En mai 2014, Fulcrum Capital Partners a acquis une participation majoritaire dans Weatherhaven et le demandeur a alors signé un autre contrat de travail confirmant ses conditions de rémunération en vigueur. En outre, le nouveau contrat énonçait que M. Kenny, en cas de congédiement sans motif, pourrait toucher les sommes suivantes :

  • son salaire de base jusqu’à la date du congédiement;
  • un montant forfaitaire équivalant à 12 mois de son salaire de base;
  • une prime incitative calculée au prorata pour l’année durant laquelle survient le congédiement;
  • un montant forfaitaire représentant toutes les primes non versées relatives aux années civiles antérieures;
  • un montant forfaitaire représentant une prime annuelle relative à la période de 12 mois suivant la date du congédiement.

L’emploi du demandeur a pris fin le 9 mars 2016. M. Kenny n’a touché aucune prime annuelle pour les années 2014 et 2015 (depuis l’acquisition de l’entreprise par Fulcrum), même après avoir fait part de cette omission à son employeur avant son congédiement.

Weatherhaven a versé les 12 mois de salaire de base comme elle y était tenue d’après la clause du contrat sur le congédiement, mais aucune prime.

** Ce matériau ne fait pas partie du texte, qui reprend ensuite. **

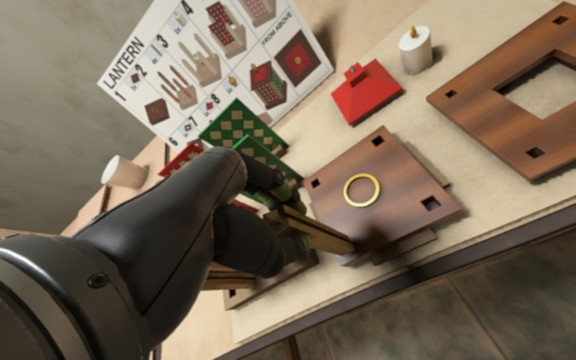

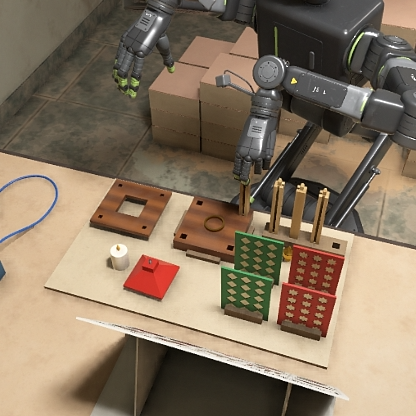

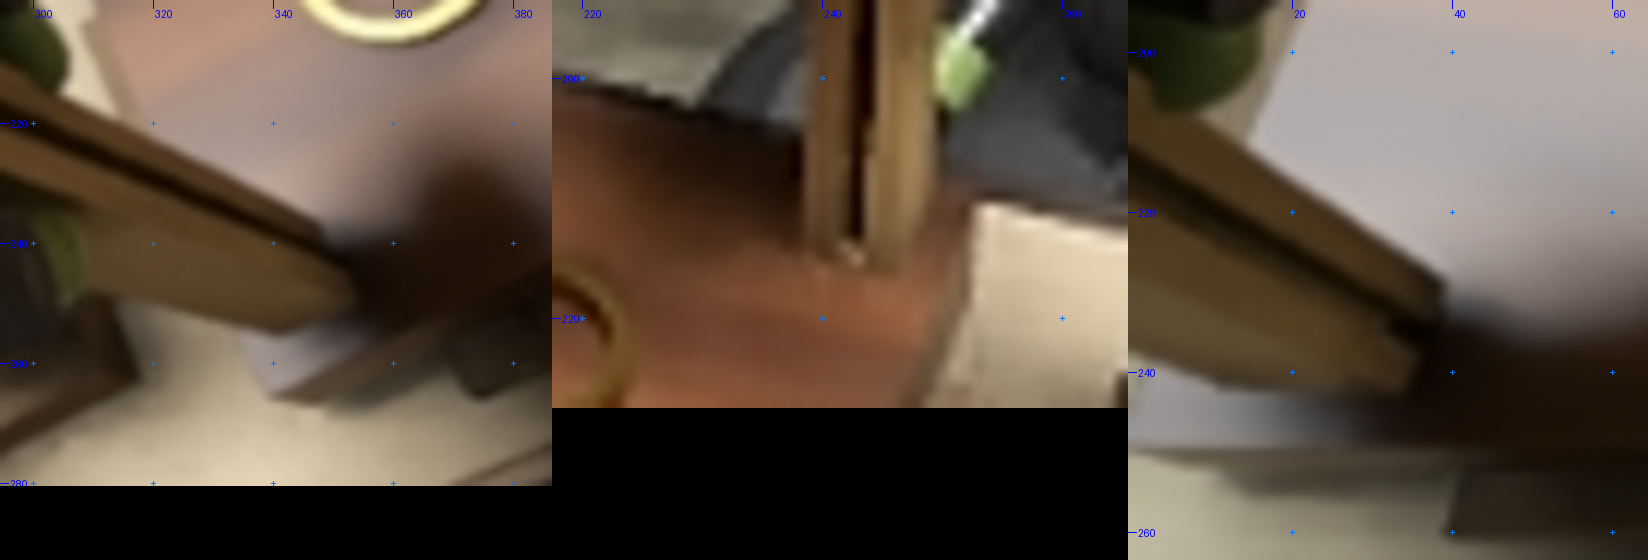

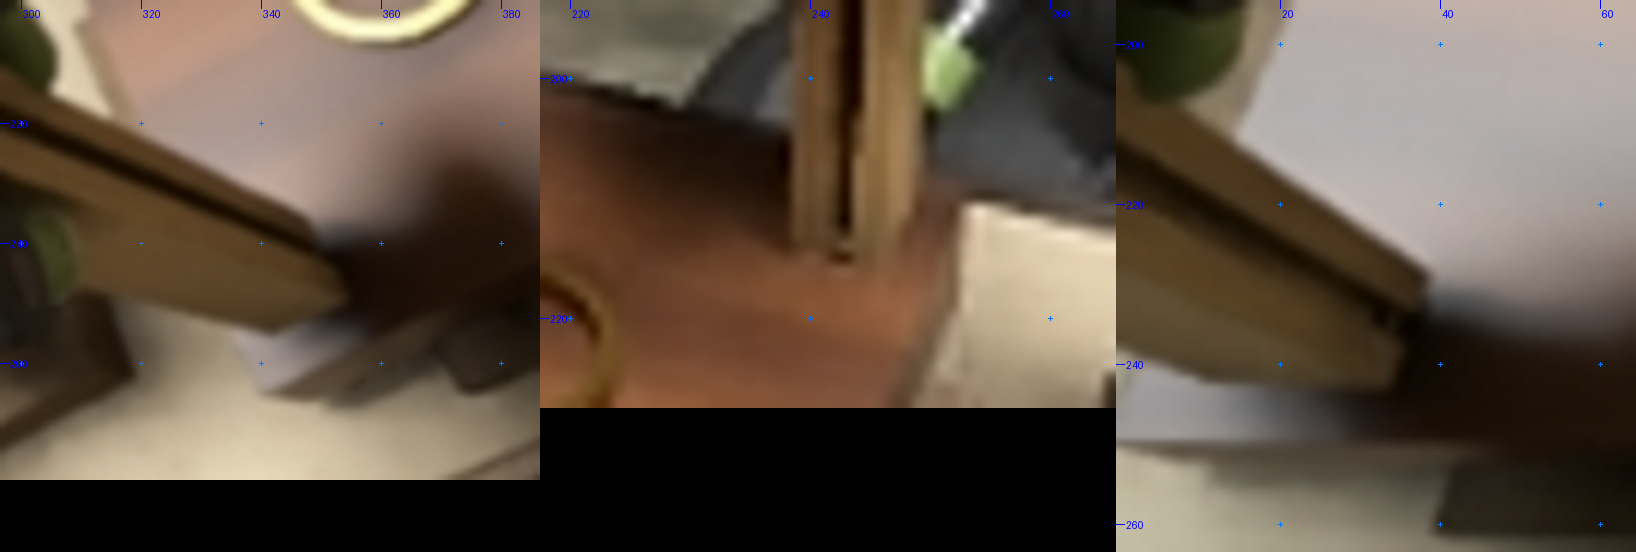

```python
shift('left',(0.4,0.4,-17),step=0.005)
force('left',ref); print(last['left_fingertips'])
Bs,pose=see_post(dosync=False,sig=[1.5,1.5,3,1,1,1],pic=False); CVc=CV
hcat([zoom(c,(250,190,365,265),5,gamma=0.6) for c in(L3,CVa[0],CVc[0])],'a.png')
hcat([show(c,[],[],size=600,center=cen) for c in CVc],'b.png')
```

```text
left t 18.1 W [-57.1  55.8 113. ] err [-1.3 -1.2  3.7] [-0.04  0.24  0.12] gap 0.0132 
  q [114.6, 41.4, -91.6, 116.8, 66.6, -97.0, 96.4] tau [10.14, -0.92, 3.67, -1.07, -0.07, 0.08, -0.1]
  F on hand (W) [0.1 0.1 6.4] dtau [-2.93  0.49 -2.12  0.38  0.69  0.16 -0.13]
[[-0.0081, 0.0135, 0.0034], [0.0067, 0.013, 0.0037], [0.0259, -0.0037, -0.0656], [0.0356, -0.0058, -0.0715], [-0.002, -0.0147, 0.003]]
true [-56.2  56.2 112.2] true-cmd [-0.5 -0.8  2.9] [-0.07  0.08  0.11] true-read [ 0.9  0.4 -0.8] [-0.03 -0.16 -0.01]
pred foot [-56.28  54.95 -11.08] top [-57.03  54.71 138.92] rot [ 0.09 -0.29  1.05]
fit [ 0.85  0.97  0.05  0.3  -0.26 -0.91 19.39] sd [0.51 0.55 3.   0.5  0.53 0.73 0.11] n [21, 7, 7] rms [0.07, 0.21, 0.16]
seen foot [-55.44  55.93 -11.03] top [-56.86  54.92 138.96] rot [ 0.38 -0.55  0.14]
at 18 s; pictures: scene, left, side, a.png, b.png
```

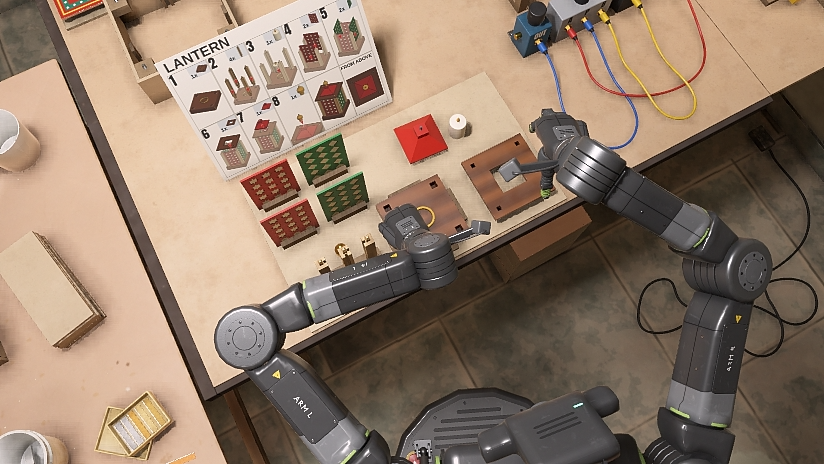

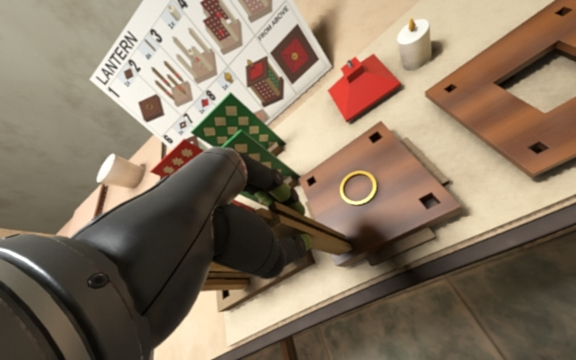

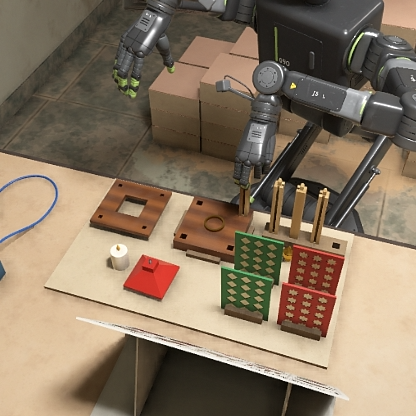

L’entreprise a fait valoir que la clause 4.2 ne conférait aucun droit à une prime à moins que les objectifs personnels de l’employé et/ou ceux de l’entreprise soient atteints. Elle a souligné que l’« admissibilité » ne supposait pas nécessairement un « droit ». Selon elle, comme l’entreprise n’avait pas réalisé ses objectifs en 2014, 2015 et 2016, le demandeur ne pouvait réclamer de prime. Le demandeur affirmait pour sa part qu’il jouissait d’un droit clair à une prime et que la notion d’« admissibilité » se rattachait seulement au montant (représentant de 20 à 60 % de son salaire de base) et non pas à l’obligation de verser une prime.

Décision

La Cour a conclu que le demandeur possédait clairement un droit à une prime relativement à la période de préavis de 12 mois stipulée à son contrat en raison du libellé de la clause sur le congédiement. Quant aux primes relatives aux années 2014 et 2015, la Cour était d’avis que la clause 4.2, prise isolément, pouvait être interprétée aussi bien dans le sens décrit par l’entreprise que par le demandeur (à cause d’une contradiction entre l’adjectif « admissible » et la mention d’un « minimum »). Cependant, la Cour a privilégié l’interprétation du demandeur, parce qu’elle était davantage conforme aux objectifs d’efficacité commerciale et à la logique, et parce qu’elle était raisonnable et équitable compte tenu de l’ensemble des conditions prévues au contrat. Elle a conclu que le versement d’une prime annuelle en vertu de la clause 4.2 n’était pas discrétionnaire mais faisait plutôt partie intégrante de la rémunération du demandeur; le seul pouvoir discrétionnaire de l’entreprise défenderesse résidait dans le calcul du montant de la prime oscillant entre 20 et 60 % (paragraphe 57 de la décision).

Implications

Cette affaire permet de rappeler aux employeurs qu’ils doivent utiliser des termes clairs quand ils souhaitent instaurer un régime de primes discrétionnaire. Une offre claire de primes minimales peut être interprétée comme une obligation fixe s’il n’y a pas de modalités permettant expressément à l’employeur de décider de verser ou non une prime. Il serait judicieux pour tous les employeurs de passer en revue leur régime de primes à la lumière de cette décision et d’autres cas de jurisprudence récents où les tribunaux ont analysé les clauses contractuelles d’octroi de primes.